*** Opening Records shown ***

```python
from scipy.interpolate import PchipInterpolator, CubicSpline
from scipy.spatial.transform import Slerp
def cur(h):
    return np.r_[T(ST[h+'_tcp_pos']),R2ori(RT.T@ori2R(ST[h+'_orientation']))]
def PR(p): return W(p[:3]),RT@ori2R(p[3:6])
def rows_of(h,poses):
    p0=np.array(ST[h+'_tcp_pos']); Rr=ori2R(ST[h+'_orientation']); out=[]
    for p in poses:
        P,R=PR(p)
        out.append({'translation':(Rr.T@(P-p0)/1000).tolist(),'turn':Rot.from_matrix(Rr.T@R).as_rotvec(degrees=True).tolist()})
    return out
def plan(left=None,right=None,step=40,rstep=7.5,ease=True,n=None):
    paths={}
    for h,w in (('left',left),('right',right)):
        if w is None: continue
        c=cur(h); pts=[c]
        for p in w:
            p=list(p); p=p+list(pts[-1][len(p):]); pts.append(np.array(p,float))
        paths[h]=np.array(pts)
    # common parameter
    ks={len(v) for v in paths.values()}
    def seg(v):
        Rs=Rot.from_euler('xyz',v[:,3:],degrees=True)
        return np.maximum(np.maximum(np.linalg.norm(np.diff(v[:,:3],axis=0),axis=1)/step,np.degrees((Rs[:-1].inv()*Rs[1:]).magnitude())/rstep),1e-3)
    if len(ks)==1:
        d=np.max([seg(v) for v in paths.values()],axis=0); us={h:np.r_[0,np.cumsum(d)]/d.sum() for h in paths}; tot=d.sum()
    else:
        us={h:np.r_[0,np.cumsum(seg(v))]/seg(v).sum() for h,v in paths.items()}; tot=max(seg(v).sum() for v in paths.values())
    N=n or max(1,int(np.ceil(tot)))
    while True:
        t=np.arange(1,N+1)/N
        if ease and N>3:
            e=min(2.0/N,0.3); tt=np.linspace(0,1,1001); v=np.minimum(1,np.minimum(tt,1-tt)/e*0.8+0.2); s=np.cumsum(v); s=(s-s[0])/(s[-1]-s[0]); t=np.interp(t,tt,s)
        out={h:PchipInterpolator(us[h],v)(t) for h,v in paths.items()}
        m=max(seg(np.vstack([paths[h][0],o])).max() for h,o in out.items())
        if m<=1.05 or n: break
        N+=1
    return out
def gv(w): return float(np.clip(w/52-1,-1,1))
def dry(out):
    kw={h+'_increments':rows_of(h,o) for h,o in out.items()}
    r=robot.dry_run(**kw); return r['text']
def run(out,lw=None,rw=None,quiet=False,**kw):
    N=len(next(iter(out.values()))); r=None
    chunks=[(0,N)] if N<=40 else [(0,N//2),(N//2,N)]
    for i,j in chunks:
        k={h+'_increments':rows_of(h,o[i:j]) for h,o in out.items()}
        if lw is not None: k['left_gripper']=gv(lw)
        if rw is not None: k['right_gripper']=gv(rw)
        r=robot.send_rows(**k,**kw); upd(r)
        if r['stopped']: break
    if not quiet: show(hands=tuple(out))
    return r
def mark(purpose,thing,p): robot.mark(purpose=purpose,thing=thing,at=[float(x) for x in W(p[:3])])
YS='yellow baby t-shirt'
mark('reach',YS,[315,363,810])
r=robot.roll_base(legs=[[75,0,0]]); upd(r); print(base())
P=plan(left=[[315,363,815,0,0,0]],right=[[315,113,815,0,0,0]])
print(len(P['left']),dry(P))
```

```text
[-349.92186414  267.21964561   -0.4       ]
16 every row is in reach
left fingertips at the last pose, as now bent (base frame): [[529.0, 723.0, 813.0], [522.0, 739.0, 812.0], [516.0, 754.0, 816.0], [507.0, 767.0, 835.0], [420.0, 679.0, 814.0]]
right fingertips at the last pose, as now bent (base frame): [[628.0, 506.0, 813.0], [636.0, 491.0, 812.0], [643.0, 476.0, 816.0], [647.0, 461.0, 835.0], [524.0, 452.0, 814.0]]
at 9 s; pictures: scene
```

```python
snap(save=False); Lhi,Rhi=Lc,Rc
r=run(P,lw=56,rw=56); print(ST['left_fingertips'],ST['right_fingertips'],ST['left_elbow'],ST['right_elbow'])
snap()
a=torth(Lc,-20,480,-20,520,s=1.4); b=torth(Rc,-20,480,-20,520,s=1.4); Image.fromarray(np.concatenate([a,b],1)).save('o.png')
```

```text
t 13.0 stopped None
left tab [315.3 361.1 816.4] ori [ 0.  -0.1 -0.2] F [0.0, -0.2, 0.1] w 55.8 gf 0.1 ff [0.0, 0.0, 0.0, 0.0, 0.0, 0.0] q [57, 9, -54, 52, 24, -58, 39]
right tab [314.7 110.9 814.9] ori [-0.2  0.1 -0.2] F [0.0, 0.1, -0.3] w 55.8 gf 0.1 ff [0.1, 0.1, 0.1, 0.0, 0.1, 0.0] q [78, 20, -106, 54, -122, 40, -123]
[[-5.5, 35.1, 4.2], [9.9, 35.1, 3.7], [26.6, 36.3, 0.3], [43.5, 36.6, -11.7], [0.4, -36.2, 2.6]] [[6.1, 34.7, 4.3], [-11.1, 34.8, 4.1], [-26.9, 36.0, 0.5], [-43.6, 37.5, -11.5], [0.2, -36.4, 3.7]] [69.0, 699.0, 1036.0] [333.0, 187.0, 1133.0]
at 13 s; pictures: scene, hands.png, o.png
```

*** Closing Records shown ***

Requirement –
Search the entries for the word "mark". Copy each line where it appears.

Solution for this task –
def mark(purpose,thing,p): robot.mark(purpose=purpose,thing=thing,at=[float(x) for x in W(p[:3])])
mark('reach',YS,[315,363,810])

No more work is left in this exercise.